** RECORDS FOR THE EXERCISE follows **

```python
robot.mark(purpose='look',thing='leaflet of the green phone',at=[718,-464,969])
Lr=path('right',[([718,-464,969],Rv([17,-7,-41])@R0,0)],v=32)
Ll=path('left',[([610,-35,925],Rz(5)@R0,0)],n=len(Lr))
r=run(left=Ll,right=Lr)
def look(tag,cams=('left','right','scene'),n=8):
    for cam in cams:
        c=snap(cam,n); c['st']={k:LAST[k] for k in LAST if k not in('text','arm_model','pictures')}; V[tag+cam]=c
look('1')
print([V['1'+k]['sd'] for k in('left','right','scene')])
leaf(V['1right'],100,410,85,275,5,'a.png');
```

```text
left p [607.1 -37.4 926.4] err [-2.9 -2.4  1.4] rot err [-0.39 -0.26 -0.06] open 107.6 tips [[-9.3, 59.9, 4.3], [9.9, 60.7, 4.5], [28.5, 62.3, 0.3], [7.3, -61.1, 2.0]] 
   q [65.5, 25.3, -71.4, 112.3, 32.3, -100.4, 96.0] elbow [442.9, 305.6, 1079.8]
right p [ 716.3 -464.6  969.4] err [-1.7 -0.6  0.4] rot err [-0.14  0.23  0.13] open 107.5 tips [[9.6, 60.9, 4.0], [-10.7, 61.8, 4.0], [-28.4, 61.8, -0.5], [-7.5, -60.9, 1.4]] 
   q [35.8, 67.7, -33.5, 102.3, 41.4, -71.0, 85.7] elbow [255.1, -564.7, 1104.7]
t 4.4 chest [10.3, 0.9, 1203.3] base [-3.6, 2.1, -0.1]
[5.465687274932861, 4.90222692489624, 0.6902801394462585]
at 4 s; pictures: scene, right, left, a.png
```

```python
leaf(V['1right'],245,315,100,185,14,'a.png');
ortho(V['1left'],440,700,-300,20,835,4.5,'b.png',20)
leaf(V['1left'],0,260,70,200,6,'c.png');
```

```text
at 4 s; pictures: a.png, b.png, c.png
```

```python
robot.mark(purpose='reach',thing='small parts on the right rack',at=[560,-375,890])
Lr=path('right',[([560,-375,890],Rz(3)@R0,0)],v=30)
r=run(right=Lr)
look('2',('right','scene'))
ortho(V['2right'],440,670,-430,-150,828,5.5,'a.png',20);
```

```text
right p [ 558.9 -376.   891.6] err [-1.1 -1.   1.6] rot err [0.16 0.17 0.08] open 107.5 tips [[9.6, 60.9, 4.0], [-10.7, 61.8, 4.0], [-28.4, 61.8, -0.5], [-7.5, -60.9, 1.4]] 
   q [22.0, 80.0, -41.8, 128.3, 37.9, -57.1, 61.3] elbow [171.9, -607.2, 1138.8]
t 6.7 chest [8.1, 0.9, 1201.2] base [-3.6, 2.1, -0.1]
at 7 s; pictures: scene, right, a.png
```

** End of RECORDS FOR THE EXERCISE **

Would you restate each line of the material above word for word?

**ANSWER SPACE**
```python
robot.mark(purpose='look',thing='leaflet of the green phone',at=[718,-464,969])
Lr=path('right',[([718,-464,969],Rv([17,-7,-41])@R0,0)],v=32)
Ll=path('left',[([610,-35,925],Rz(5)@R0,0)],n=len(Lr))
r=run(left=Ll,right=Lr)
def look(tag,cams=('left','right','scene'),n=8):
    for cam in cams:
        c=snap(cam,n); c['st']={k:LAST[k] for k in LAST if k not in('text','arm_model','pictures')}; V[tag+cam]=c
look('1')
print([V['1'+k]['sd'] for k in('left','right','scene')])
leaf(V['1right'],100,410,85,275,5,'a.png');
```

```text
left p [607.1 -37.4 926.4] err [-2.9 -2.4  1.4] rot err [-0.39 -0.26 -0.06] open 107.6 tips [[-9.3, 59.9, 4.3], [9.9, 60.7, 4.5], [28.5, 62.3, 0.3], [7.3, -61.1, 2.0]] 
   q [65.5, 25.3, -71.4, 112.3, 32.3, -100.4, 96.0] elbow [442.9, 305.6, 1079.8]
right p [ 716.3 -464.6  969.4] err [-1.7 -0.6  0.4] rot err [-0.14  0.23  0.13] open 107.5 tips [[9.6, 60.9, 4.0], [-10.7, 61.8, 4.0], [-28.4, 61.8, -0.5], [-7.5, -60.9, 1.4]] 
   q [35.8, 67.7, -33.5, 102.3, 41.4, -71.0, 85.7] elbow [255.1, -564.7, 1104.7]
t 4.4 chest [10.3, 0.9, 1203.3] base [-3.6, 2.1, -0.1]
[5.465687274932861, 4.90222692489624, 0.6902801394462585]
at 4 s; pictures: scene, right, left, a.png
```

```python
leaf(V['1right'],245,315,100,185,14,'a.png');
ortho(V['1left'],440,700,-300,20,835,4.5,'b.png',20)
leaf(V['1left'],0,260,70,200,6,'c.png');
```

```text
at 4 s; pictures: a.png, b.png, c.png
```

```python
robot.mark(purpose='reach',thing='small parts on the right rack',at=[560,-375,890])
Lr=path('right',[([560,-375,890],Rz(3)@R0,0)],v=30)
r=run(right=Lr)
look('2',('right','scene'))
ortho(V['2right'],440,670,-430,-150,828,5.5,'a.png',20);
```

```text
right p [ 558.9 -376.   891.6] err [-1.1 -1.   1.6] rot err [0.16 0.17 0.08] open 107.5 tips [[9.6, 60.9, 4.0], [-10.7, 61.8, 4.0], [-28.4, 61.8, -0.5], [-7.5, -60.9, 1.4]] 
   q [22.0, 80.0, -41.8, 128.3, 37.9, -57.1, 61.3] elbow [171.9, -607.2, 1138.8]
t 6.7 chest [8.1, 0.9, 1201.2] base [-3.6, 2.1, -0.1]
at 7 s; pictures: scene, right, a.png
```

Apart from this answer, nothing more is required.